[caption caption="Abu - dok. pribadi"][/caption]
* Foto diatas adalah foto sewaktu Abu masih sehat, kedua pupilnya sama besar dan dia bisa melihat obyek.
Kisah Abu dimulai awal September lalu saat saya sama suami lagi nongkrong di kafe, jam 8 malam. Lagi asyik-asyiknya nunggu wafel es krim stroberi, Bapak nge-whatssapp. “Nak, Abu diserang musang. Darahnya banyak, parah, sepertinya akan mati.”
Abu ini adalah seekor kucing kecil berwarna abu-abu, keturunan local dan ras tapi gen lokalnya lebih banyak. Diadopsi oleh Bapak tanggal 16 Agustus lalu saat umurnya masih 2 bulanan. Saya sama suami saat itu pulang, ikutan menjemput Abu untuk dibawa ke rumah. Kucingnya lincah banget, suka lompat dan naik-naik. Saya namakan Abu Raung karena pada saat dia diadopsi, gunung Raung sedang batuk sampai-sampai abunya mengakibatkan Bandara Ngurah Rai buka-tutup selama beberapa hari.
Si Abu ini selain lincah, dia juga berani. Bayangkan, kucing umur 2 bulan berani bentak anjing Godlen Retriever gede. Keberanian si Abu ternyata merupakan kelemahannya. Abu terlalu berani sampai-sampai celaka. Saat kejadian, Bapak sedang asyik baca buku. Di halaman, si Abu membentak sesuatu. Menggeram keras. Bapak kira Abu berkelahi sama kucing. Keluarlah Bapak ke halaman. Musuhnya pergi, dan sekelebatan Bapak melihat kalau musuhnya itu seperti kucing dewasa. Si Abu tahu pemiliknya datang, makin berani. Musuhnya dikejar sampai ke halaman tetangga, lalu….sunyi. Bapak kaget, buru-buru keluar pagar. Si Abu sudah lemes dengan leher ada di mulut musuhnya, seekor musang besar.
Dengar cerita begitu, otomatis, air mata saya berlelehan di sela-sela suapan wafel yang lezat. Baru 2 minggu ada di rumah. Baru 10 menit yang lalu Bapak kirim foto Abu sedang melingkat tertidur diatas kursi. Kok tahu-tahu….mati? Sambil makan dan berurai air mata saya sms kawan Bapak untuk minta kontak dokter hewan. Saya di Denpasar, Bapak di Banyuwangi. Jarak jauh sementara tindakan harus cepat. Saya tanya, “Suhu badannya gimana? Nafasnya gimana?” Jawab Bapak “Kakinya mulai dingin. Nafasnya terputus-putus.” Tambah pejer dah saya sampe nggak enak sama suami. Di kafe, cowok-cewe berduaan, ceweknya nangis pejer kan bikin orang ngegosipin si cowok yang dalam hal ini suami saya. Malam itu air mata nggak berhenti mengalir. Saat berhenti mengalirpun saya masih nggak bisa tidur karena hidung bumpet. Dalam hati saya berusaha ikhlas. Ikhlas, Abu. Kami sayang sama Abu. Semoga bahagia di Taman Bermain Para Kucing.

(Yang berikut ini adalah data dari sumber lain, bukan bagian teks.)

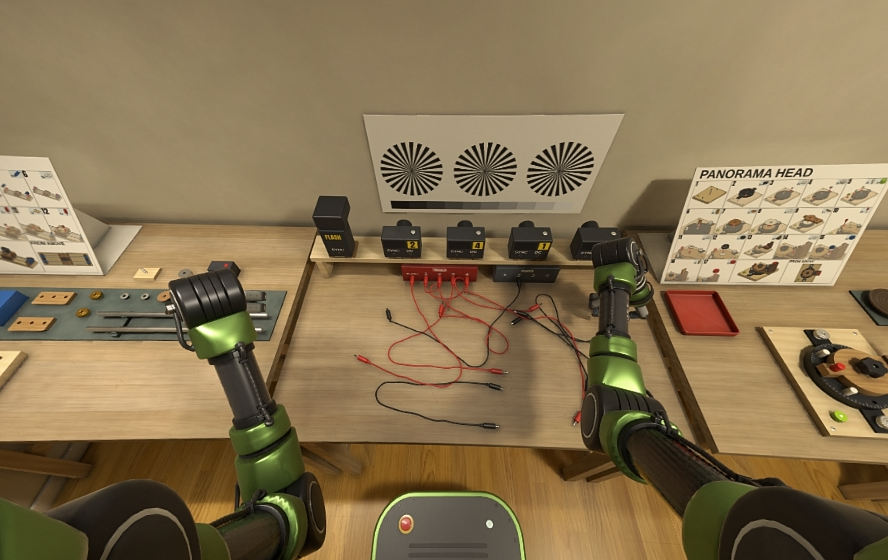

Besoknya, jam 10 pagi Bapak WA lagi. “Nak, Si Abu sudah dibersihkan. Nafasnya sudah teratur, tapi kadang tersentak-sentak. Sama sekali tidak sadar.” Lhaa…? Airmata saya semaleman apa artinya dong? “Ke dokter hewan aja cepetan. Siapa tahu bisa diselamatkan,” kata saya. Tapi kata Bapak nomer dokter hewan yang saya kirimkan kemarin tidak aktif. Wah! Langsung saya gugling dan kirimkan nomer2 dokter hewan lainnya yang tercatat di Banyuwangi. Pikiran saya kemana-mana. Abu parah! Semoga Bapak mau cepat-cepat ke dokter hewan. Bapak saya ini kadang kalo sudah merasa putus asa suka mutung. Hari itu saya berdoa keras dalam hati.
Jam 2 Bapak WA lagi. “Sudah dibawa ke dokter. Tapi dokternya nggak ada. Sempat dimasukkan makanan cair pakai sepet dan Abu bisa menelan. Kata asisten dokternya kalau Abu bisa menelan berarti bisa selamat.” Syukurlah! Sore itu saya girang. Apalagi waktu jam 5 Bapak kasih kabar kalau Abu bisa rawat jalan. Lukanya berupa 2 lubang bekas gigitan di kepala. Lehernya selamat karena pada saat kejadian Abu memakai kalung leher bekas gelang saya. Gelang sport terbuat dari karet, ada tulisannya Adidas yang saya tahu pasti palsu. Gelang ini karetnya tebal, dan karena itu leher Abu selamat.